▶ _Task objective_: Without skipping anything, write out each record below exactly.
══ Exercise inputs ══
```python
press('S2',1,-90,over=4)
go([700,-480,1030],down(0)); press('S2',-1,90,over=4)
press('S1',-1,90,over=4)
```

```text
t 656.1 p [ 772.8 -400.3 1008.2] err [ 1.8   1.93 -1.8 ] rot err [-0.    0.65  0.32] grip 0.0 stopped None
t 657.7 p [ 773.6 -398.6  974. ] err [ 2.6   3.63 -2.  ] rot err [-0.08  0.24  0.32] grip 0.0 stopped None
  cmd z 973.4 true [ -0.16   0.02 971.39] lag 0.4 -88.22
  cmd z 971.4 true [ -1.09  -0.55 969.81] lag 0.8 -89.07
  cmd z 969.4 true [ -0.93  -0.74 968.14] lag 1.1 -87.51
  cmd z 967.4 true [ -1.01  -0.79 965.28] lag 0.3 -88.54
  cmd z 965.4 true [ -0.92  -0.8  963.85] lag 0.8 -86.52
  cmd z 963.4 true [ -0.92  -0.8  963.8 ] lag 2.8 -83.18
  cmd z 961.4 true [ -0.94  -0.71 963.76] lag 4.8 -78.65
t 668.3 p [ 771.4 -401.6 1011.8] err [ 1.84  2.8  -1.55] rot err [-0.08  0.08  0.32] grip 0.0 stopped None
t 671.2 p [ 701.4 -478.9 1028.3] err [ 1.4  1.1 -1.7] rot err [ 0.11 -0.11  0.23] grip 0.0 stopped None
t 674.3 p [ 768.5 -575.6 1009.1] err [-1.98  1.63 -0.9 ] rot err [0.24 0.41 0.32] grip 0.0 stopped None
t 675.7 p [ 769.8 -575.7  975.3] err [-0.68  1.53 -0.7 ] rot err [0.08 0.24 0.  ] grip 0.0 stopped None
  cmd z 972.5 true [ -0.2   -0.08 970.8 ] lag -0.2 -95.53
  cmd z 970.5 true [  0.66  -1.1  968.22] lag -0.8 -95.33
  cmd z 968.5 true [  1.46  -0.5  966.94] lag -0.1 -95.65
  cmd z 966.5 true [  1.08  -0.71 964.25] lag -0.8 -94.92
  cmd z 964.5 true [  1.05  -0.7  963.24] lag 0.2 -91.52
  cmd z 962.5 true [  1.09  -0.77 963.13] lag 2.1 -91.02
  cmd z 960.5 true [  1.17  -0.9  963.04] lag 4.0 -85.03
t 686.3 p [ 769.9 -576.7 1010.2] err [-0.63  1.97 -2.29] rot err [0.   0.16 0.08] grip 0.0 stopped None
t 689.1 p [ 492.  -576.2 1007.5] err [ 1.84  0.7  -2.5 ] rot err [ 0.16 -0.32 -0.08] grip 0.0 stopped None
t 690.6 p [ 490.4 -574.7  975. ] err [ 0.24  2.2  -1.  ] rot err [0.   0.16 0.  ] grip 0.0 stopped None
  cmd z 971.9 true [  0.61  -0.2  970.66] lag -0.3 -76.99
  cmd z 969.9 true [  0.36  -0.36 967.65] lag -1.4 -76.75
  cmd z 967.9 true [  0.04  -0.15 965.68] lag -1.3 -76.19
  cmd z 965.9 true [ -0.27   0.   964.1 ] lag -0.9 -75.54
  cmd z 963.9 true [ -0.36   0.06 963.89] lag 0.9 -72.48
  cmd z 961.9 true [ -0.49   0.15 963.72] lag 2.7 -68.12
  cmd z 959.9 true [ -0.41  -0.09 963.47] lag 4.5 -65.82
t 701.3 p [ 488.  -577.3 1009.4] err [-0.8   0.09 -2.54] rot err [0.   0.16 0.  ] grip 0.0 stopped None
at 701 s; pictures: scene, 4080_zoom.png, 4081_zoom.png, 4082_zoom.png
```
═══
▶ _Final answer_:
```python
press('S2',1,-90,over=4)
go([700,-480,1030],down(0)); press('S2',-1,90,over=4)
press('S1',-1,90,over=4)
```

```text
t 656.1 p [ 772.8 -400.3 1008.2] err [ 1.8   1.93 -1.8 ] rot err [-0.    0.65  0.32] grip 0.0 stopped None
t 657.7 p [ 773.6 -398.6  974. ] err [ 2.6   3.63 -2.  ] rot err [-0.08  0.24  0.32] grip 0.0 stopped None
  cmd z 973.4 true [ -0.16   0.02 971.39] lag 0.4 -88.22
  cmd z 971.4 true [ -1.09  -0.55 969.81] lag 0.8 -89.07
  cmd z 969.4 true [ -0.93  -0.74 968.14] lag 1.1 -87.51
  cmd z 967.4 true [ -1.01  -0.79 965.28] lag 0.3 -88.54
  cmd z 965.4 true [ -0.92  -0.8  963.85] lag 0.8 -86.52
  cmd z 963.4 true [ -0.92  -0.8  963.8 ] lag 2.8 -83.18
  cmd z 961.4 true [ -0.94  -0.71 963.76] lag 4.8 -78.65
t 668.3 p [ 771.4 -401.6 1011.8] err [ 1.84  2.8  -1.55] rot err [-0.08  0.08  0.32] grip 0.0 stopped None
t 671.2 p [ 701.4 -478.9 1028.3] err [ 1.4  1.1 -1.7] rot err [ 0.11 -0.11  0.23] grip 0.0 stopped None
t 674.3 p [ 768.5 -575.6 1009.1] err [-1.98  1.63 -0.9 ] rot err [0.24 0.41 0.32] grip 0.0 stopped None
t 675.7 p [ 769.8 -575.7  975.3] err [-0.68  1.53 -0.7 ] rot err [0.08 0.24 0.  ] grip 0.0 stopped None
  cmd z 972.5 true [ -0.2   -0.08 970.8 ] lag -0.2 -95.53
  cmd z 970.5 true [  0.66  -1.1  968.22] lag -0.8 -95.33
  cmd z 968.5 true [  1.46  -0.5  966.94] lag -0.1 -95.65
  cmd z 966.5 true [  1.08  -0.71 964.25] lag -0.8 -94.92
  cmd z 964.5 true [  1.05  -0.7  963.24] lag 0.2 -91.52
  cmd z 962.5 true [  1.09  -0.77 963.13] lag 2.1 -91.02
  cmd z 960.5 true [  1.17  -0.9  963.04] lag 4.0 -85.03
t 686.3 p [ 769.9 -576.7 1010.2] err [-0.63  1.97 -2.29] rot err [0.   0.16 0.08] grip 0.0 stopped None
t 689.1 p [ 492.  -576.2 1007.5] err [ 1.84  0.7  -2.5 ] rot err [ 0.16 -0.32 -0.08] grip 0.0 stopped None
t 690.6 p [ 490.4 -574.7  975. ] err [ 0.24  2.2  -1.  ] rot err [0.   0.16 0.  ] grip 0.0 stopped None
  cmd z 971.9 true [  0.61  -0.2  970.66] lag -0.3 -76.99
  cmd z 969.9 true [  0.36  -0.36 967.65] lag -1.4 -76.75
  cmd z 967.9 true [  0.04  -0.15 965.68] lag -1.3 -76.19
  cmd z 965.9 true [ -0.27   0.   964.1 ] lag -0.9 -75.54
  cmd z 963.9 true [ -0.36   0.06 963.89] lag 0.9 -72.48
  cmd z 961.9 true [ -0.49   0.15 963.72] lag 2.7 -68.12
  cmd z 959.9 true [ -0.41  -0.09 963.47] lag 4.5 -65.82
t 701.3 p [ 488.  -577.3 1009.4] err [-0.8   0.09 -2.54] rot err [0.   0.16 0.  ] grip 0.0 stopped None
at 701 s; pictures: scene, 4080_zoom.png, 4081_zoom.png, 4082_zoom.png
```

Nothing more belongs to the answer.